Myers has alleged sufficient facts for his discrimination claims to be deemed meritorious. Myers alleges that he has autism that interferes with major life functions and qualifies as a disability. He also alleges that he was qualified to perform the essential functions of the job with a reasonable accommodation-either the assistance of another individual during his shifts as a cart pusher or transfer to a position other than cart pusher. Furthermore, Myers alleges that Walmart refused to provide any reasonable accommodation, continued to force him to work alone as a cart pusher, and then terminated him due to his disability when he became frustrated and suffered another outburst caused by his autism. Because Myers has sufficiently alleged his disability claims, and Walmart has never moved to dismiss them under Rule 12(b)(6), Myers claims are meritorious. Therefore, the sixth factor weighs against dismissal.
B. Balancing the Poulis Factors
“[T]here is no ‘magic formula' or ‘mechanical calculation' in evaluating a Rule 41(b) motion to dismiss . . . .” Hildebrand, 923 F.3d at 137. “None of the Poulis factors is alone dispositive, and . . . not all of the factors need to be satisfied to justify dismissal of a complaint for lack of prosecution.” Id. at 132.
Here, four out of the six factors warrant dismissal.
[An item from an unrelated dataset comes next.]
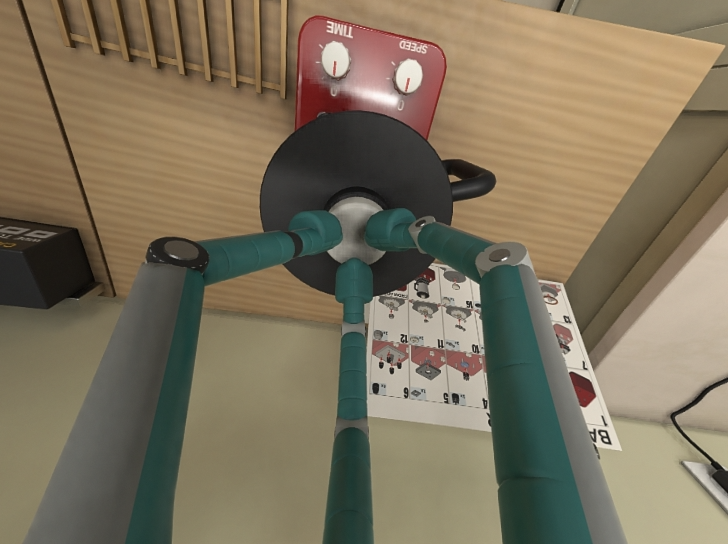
It is evident from balancing the Poulis factors that dismissal is appropriate in this case, even though Myers's claims may have merit and there is no evidence that Myers acted with willfulness or bad faith. Due to Myers' disappearance, discovery cannot move forward, and the case has reached an impasse. Because Myers has not communicated with Plaintiff's counsel or the Court, the only effective sanction is dismissal. Therefore, I will grant Walmart's motion to dismiss Myers' Complaint with prejudice for failure to prosecute pursuant to Federal Rule of Civil Procedure 41(b).